Mas Rifki nampak mengerutkan kening nya saat aku menanyakan tentang siapa wanita bernama Sabrina itu .
"siapa Sabrina mas ,mas kenal degan nya ?" tanya ku lagi
"tahu darimana kamu nama itu ?" bukan nya menjawab mas Rifki malah membalikan pertanyaan nya padaku
"jawab saja mas , siapa dia ?" tanya ku lagi dengan air mata ku yang tak bisa ku tahan ,sungguh aku sedikit berprasangka buruk sekarang ,aku takut jika mas Rifki mempunyai hubungan dengan wanita bernama Sabrina itu
"hey ko malah nangis " mas Rifki dengan lembut mengusap pipi ku
"dengarkan aku baik-baik ya , aku sama dia sudah tidak ada hubungan apa-apa,dia hanya lah mantan ku saja , tapi memang akhir-akhir ini dia sering sekali menemui ku , tapi kamu tenang saja , hanya kamu yang ada di sini " ucap mas Rifki meraih tangan ku lalu meletakan nya di dada nya .
"tapi ...kenapa mas Rifki sampai menyebut nama nya saat mas tidur ?" tanya ku lagi
"apa , kapan ?" tanya nya
"semalam , mas juga bersikap aneh padaku,bahkan mas juga sampai bentak aku " ucap ku lagi
"oh itu , aku sendiri juga tak tahu sayang ,kenapa aku seperti itu ,tapi aku sudah minta maaf kan " ucap nya hingga aku mengerutkan kening
"kapan mas Rifki meminta maaf ?" tanya ku , pasal nya aku sama sekali tak merasa mendengar kata maaf dari mas Rifki , bangun tidur pagi-pagi sekali dia langsung berangkat tanpa sarapan lebih dulu ,dia mengabaikan ku begitu saja , jadi kapan dia meminta maaf .
"semalam kan aku bilang maaf ,dan kamu memaafkan ku " ucap nya lagi
Sungguh aku benar-benar tidak mengingat nya , entahlah mungkin aku yang lupa .

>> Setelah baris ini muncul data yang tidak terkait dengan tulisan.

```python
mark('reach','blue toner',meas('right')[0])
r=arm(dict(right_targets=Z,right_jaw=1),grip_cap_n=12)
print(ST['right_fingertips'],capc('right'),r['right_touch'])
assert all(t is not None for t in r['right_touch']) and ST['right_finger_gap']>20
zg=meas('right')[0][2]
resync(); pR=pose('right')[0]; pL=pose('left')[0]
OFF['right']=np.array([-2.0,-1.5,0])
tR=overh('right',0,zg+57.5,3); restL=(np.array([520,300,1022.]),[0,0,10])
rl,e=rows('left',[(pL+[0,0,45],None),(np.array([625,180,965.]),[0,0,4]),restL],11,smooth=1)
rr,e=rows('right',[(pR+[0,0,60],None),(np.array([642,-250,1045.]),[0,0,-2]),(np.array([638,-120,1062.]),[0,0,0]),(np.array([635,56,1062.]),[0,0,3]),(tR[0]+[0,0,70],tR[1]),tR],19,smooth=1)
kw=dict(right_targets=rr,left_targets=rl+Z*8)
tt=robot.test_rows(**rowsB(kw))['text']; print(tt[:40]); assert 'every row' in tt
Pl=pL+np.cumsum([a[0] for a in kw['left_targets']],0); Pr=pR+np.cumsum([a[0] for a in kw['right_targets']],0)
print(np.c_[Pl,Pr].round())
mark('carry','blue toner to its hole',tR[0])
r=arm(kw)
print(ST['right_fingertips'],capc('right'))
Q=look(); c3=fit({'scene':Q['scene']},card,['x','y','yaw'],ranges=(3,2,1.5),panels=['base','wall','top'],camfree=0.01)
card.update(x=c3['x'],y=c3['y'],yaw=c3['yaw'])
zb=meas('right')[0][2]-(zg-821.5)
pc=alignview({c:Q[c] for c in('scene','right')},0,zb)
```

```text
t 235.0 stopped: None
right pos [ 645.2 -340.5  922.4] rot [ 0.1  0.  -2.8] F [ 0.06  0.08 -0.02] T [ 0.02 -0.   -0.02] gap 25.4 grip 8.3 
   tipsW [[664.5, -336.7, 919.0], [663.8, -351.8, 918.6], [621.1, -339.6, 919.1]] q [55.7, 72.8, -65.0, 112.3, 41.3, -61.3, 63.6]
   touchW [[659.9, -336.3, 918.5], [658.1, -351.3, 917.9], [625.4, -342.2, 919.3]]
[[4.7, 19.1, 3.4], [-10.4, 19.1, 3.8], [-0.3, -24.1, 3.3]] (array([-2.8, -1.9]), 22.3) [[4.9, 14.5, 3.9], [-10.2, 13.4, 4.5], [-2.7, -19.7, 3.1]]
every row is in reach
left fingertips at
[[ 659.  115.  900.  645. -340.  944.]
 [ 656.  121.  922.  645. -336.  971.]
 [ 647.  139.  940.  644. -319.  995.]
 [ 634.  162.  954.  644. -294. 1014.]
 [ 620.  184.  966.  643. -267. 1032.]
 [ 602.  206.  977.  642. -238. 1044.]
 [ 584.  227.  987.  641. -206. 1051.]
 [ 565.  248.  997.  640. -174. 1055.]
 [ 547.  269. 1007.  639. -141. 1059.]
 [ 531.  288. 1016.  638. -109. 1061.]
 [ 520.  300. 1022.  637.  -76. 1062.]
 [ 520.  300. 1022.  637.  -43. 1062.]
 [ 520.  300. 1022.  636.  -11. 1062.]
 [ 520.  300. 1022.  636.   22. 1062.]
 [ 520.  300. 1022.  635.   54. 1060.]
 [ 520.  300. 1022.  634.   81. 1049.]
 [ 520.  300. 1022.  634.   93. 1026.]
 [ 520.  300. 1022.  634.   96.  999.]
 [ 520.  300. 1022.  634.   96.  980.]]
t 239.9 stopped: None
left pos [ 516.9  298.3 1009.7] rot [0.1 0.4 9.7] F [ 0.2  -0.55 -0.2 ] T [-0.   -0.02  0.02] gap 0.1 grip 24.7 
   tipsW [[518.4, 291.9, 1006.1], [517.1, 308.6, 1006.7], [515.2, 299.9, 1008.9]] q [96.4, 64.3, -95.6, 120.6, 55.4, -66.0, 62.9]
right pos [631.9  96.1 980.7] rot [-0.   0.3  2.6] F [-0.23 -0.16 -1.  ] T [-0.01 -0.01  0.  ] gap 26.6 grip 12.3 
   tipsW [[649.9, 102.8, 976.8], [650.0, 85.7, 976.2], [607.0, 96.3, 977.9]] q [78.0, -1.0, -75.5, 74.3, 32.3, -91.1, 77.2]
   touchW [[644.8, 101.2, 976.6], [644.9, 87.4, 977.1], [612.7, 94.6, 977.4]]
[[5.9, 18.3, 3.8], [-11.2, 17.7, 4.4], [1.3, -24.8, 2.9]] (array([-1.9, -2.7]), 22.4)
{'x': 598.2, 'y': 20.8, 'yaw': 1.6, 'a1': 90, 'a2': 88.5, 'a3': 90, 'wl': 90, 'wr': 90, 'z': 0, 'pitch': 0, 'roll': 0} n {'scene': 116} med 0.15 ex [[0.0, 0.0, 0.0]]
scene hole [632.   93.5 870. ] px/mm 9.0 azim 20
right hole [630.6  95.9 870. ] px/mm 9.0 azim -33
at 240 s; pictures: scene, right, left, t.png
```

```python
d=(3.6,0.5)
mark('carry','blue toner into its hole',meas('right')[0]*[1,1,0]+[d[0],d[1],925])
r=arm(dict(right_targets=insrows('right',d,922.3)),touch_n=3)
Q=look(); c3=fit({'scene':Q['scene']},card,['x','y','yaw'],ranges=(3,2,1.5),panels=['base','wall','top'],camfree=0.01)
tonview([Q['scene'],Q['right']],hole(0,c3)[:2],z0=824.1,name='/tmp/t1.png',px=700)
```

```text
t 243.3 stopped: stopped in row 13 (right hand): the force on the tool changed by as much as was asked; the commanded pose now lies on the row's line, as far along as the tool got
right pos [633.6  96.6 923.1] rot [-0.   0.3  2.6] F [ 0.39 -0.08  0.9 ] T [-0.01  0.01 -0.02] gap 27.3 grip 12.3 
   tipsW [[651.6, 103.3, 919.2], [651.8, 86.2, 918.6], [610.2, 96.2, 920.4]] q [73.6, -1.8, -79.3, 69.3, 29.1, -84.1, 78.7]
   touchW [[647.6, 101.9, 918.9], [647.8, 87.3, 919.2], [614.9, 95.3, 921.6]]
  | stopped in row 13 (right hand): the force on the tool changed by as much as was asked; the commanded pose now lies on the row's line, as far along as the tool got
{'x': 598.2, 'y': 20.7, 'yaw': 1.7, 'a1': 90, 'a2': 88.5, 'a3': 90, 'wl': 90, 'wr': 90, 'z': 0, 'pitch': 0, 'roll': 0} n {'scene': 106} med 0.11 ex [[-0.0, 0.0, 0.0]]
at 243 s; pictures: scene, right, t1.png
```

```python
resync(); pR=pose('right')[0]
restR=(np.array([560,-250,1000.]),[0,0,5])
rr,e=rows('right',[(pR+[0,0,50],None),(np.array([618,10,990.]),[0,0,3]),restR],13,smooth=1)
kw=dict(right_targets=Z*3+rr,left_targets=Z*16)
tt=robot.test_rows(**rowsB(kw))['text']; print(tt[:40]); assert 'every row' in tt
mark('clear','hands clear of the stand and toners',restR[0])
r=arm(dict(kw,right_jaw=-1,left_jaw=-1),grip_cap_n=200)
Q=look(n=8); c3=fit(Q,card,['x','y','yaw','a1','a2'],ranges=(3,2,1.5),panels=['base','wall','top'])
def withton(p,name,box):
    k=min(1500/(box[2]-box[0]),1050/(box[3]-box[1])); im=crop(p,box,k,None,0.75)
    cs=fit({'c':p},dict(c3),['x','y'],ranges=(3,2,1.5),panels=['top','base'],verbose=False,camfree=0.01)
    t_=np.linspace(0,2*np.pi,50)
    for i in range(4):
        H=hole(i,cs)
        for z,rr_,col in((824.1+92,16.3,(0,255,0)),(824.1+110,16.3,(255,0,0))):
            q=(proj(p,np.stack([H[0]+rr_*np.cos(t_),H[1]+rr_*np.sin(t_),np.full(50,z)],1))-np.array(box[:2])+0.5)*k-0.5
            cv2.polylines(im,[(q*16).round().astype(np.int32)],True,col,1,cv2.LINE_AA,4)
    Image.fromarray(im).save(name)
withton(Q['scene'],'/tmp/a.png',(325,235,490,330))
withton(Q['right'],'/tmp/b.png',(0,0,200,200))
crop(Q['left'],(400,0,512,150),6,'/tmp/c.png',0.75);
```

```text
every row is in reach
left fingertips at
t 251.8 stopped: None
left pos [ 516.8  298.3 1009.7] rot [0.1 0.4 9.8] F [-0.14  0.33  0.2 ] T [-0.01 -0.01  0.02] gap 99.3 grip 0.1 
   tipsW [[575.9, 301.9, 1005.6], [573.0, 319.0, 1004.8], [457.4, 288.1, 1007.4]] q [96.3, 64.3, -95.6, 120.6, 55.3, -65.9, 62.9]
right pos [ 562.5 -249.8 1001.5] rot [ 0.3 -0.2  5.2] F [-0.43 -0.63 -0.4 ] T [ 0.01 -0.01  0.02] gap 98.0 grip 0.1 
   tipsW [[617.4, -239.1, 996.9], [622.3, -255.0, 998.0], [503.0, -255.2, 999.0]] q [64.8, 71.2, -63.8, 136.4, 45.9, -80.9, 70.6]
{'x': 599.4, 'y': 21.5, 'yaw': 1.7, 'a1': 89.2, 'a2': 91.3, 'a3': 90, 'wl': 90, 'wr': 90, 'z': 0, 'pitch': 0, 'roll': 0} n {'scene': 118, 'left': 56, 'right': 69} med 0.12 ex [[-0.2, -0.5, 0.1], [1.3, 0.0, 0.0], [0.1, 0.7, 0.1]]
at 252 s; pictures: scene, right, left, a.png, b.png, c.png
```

"kapan terakhir kali wanita bernama Sabrina itu menemui mu ?" tanyaku
"hm...tadi pagi , sebenar nya tadi saat aku pulang dia juga datang tapi aku berhasil menghindar dari nya jadi gak sampai ketemu " jawab nya
"memang nya apa keperluan nya dia sampai harus selalu menemui mu ,apa kalian ada kerja sama ?" tanya ku lagi
"tidak , dia datang hanya ingin memberikan ku makanan saja "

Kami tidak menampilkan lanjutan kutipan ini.